El Madrid superó los cien puntos y firmó una actuación muy completa ante un Olimpia Milano que no pudo seguir el ritmo blanco.

El Real Madrid ganó 106-77 al Olimpia Milano en el Movistar Arena en una de las noches ofensivas más completas de la temporada. Desde el primer cuarto, el equipo blanco jugó con ritmo, confianza y mucha claridad en ataque. El resultado final refleja bastante bien lo que se vio en la pista: un Madrid superior durante casi todo el partido.

El inicio ya marcó el camino. El Madrid anotó 30 puntos en el primer cuarto y terminó ese periodo 30-23. No era todavía una ventaja enorme, pero sí mostraba que el equipo estaba cómodo. Movía bien el balón, encontraba buenos tiros y castigaba cada error defensivo del conjunto italiano. Milano intentó responder, pero le costaba mucho frenar la velocidad del Madrid.

En el segundo cuarto, la diferencia empezó a crecer. El Madrid siguió anotando con facilidad y mejoró también en defensa. El parcial dejó el marcador en 54-36 al descanso, una ventaja muy importante en un partido de EuroLeague. Desde la grada, la sensación era que Milano necesitaba cambiar mucho para volver al partido, porque el Madrid estaba controlando el ritmo y también la energía emocional de la noche.

Trey Lyles fue uno de los protagonistas. Terminó como top player del partido, con 17 puntos y 25 de valoración. Su actuación fue muy importante porque aportó puntos, presencia y seguridad. Hezonja también tuvo un papel destacado, y el equipo encontró aportaciones de varios jugadores. Esa fue una de las claves: no dependió solo de una estrella, sino de un ataque muy repartido.

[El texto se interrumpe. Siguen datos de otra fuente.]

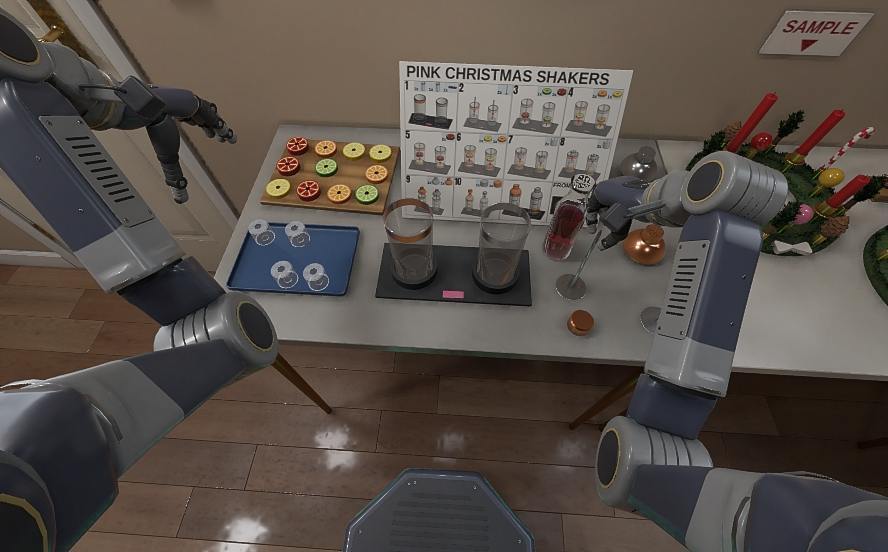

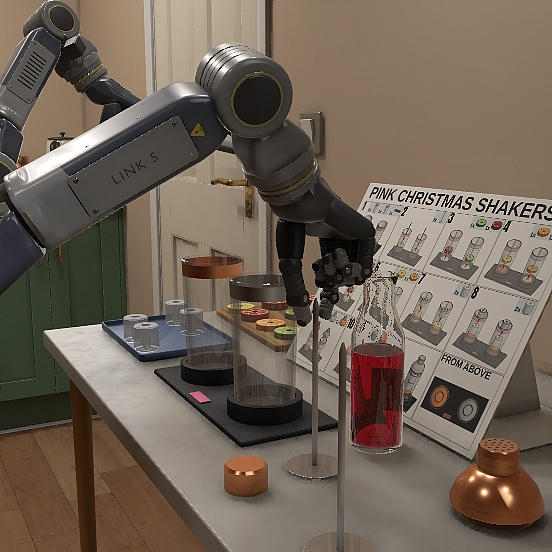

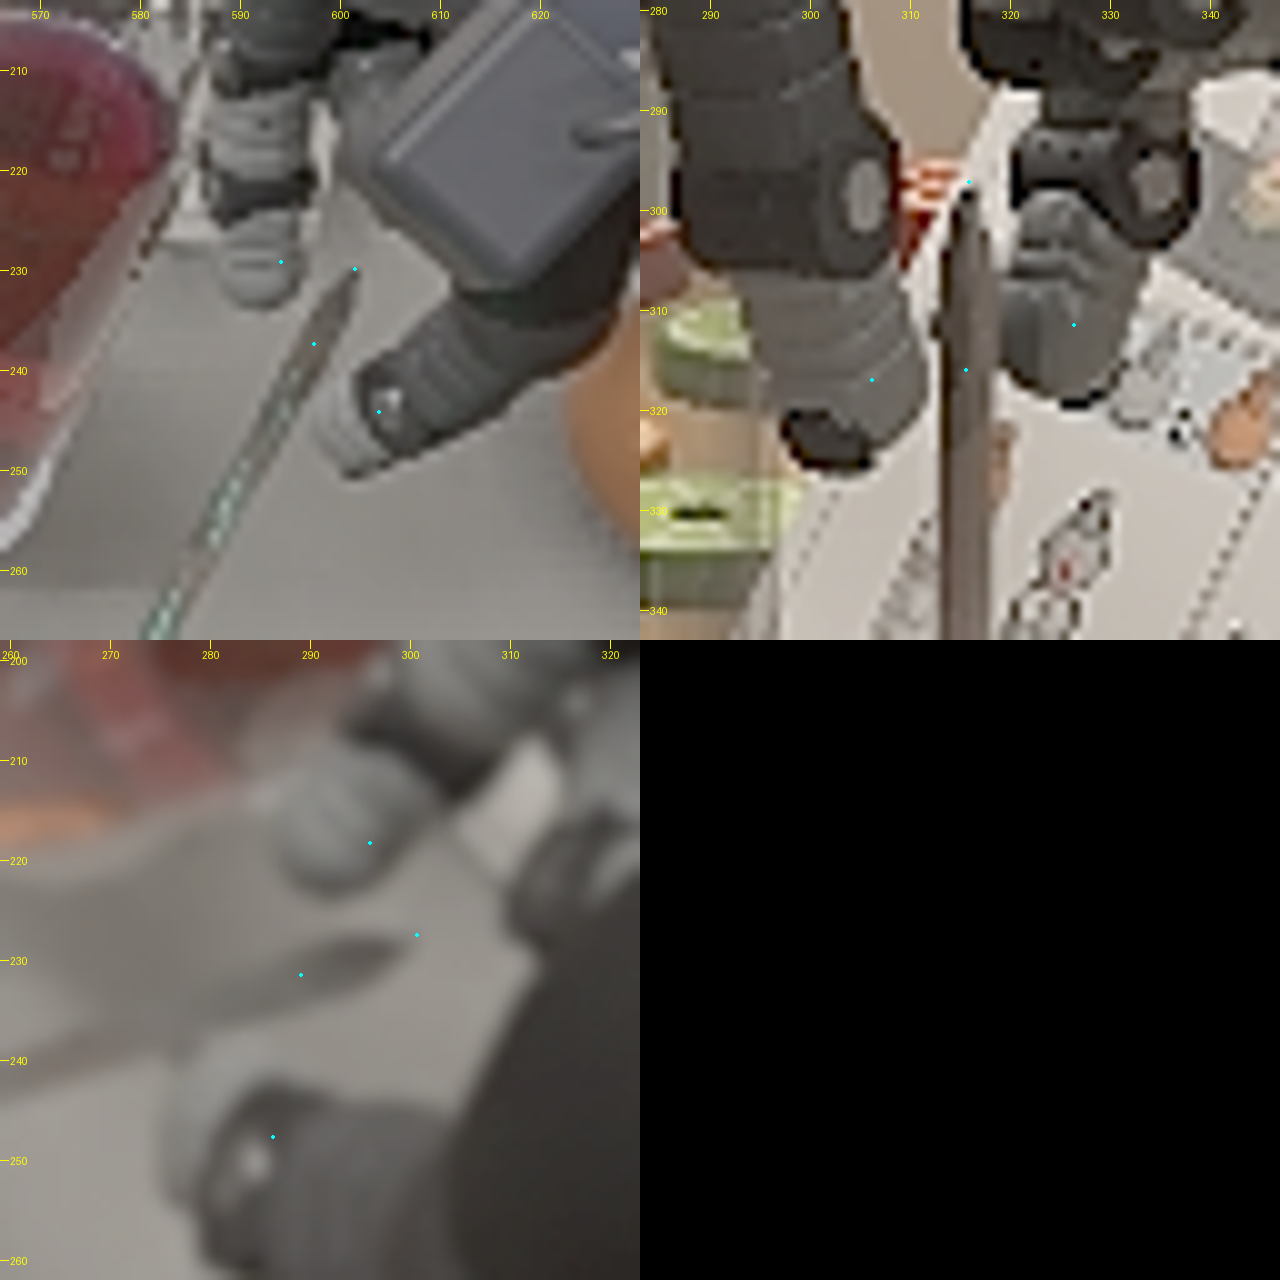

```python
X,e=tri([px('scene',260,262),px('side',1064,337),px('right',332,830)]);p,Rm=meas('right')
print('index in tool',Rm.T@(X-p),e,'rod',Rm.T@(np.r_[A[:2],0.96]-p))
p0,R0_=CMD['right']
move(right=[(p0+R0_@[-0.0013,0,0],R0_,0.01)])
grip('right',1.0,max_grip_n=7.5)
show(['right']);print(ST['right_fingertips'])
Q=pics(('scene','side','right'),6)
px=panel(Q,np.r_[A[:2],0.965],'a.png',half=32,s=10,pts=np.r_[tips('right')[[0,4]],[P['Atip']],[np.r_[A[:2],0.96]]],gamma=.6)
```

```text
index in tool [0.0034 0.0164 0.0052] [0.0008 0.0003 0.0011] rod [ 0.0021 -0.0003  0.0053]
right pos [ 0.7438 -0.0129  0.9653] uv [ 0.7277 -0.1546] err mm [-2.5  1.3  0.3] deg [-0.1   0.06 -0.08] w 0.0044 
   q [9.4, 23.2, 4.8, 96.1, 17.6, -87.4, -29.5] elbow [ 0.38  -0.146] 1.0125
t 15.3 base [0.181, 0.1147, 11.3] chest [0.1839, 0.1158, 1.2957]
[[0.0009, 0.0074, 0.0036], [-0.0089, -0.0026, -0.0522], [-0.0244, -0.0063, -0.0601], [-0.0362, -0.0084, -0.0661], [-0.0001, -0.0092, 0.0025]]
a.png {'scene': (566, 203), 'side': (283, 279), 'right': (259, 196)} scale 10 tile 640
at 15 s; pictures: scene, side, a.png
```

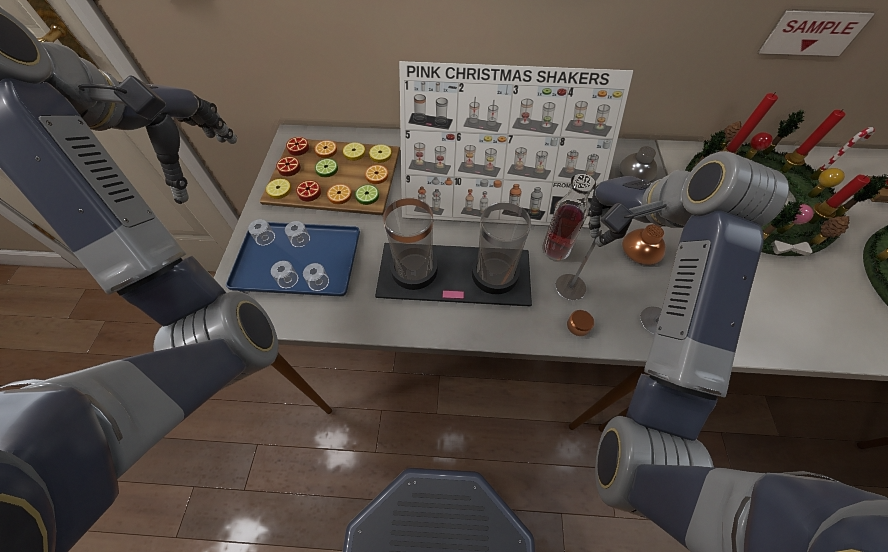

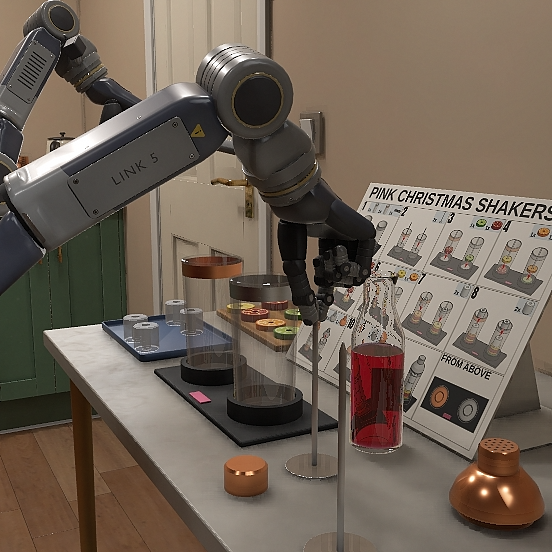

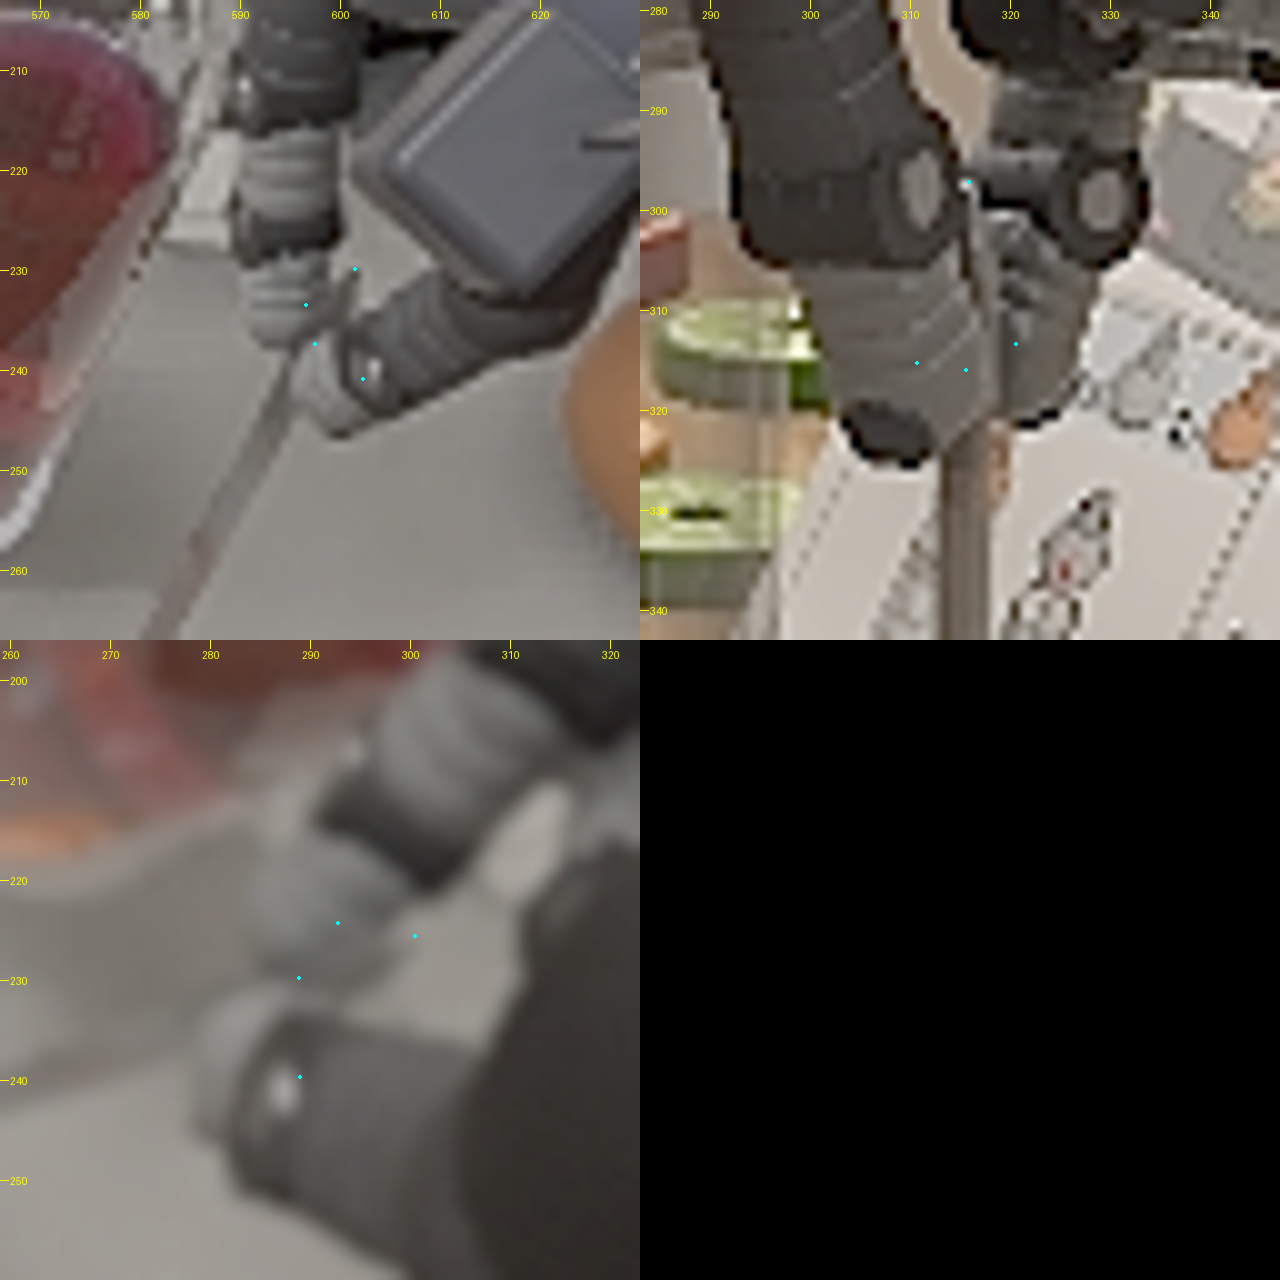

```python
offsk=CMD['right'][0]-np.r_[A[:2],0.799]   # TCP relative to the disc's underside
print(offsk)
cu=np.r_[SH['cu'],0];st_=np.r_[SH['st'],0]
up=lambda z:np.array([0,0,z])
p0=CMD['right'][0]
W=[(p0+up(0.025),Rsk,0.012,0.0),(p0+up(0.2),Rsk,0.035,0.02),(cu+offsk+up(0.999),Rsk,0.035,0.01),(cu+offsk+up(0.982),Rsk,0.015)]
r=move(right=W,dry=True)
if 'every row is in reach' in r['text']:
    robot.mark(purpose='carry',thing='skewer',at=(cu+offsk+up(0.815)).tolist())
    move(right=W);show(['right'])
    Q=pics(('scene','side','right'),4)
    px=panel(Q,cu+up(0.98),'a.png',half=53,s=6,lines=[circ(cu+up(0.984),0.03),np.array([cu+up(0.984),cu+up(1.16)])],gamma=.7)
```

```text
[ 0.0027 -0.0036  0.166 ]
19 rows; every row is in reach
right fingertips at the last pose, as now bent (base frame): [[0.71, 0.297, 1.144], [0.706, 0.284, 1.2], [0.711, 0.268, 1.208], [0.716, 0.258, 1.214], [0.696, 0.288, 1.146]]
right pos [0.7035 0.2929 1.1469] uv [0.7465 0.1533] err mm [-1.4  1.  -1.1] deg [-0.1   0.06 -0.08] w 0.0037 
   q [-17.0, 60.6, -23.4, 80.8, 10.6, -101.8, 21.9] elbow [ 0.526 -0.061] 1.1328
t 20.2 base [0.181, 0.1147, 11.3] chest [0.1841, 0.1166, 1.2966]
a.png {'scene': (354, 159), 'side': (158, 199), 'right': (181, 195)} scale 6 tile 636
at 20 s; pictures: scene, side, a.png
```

El tercer cuarto confirmó la superioridad blanca. El Madrid mantuvo la intensidad y cerró el periodo con 78-55. A partir de ahí, el partido estaba prácticamente decidido. Milano intentó no desconectarse del todo, pero la diferencia era demasiado grande.

En el último cuarto, el Madrid no bajó el ritmo y terminó superando los cien puntos. Eso siempre tiene un impacto especial en la grada, porque convierte una victoria clara en una noche de disfrute. El 106-77 final fue contundente y dejó al Movistar Arena con una sensación de fiesta deportiva.

Mi lectura del partido es que el Madrid ganó con autoridad y con un ataque muy fluido. Cuando este equipo corre, comparte el balón y defiende con intensidad, es muy difícil de parar. Ante Milano, todo salió casi redondo.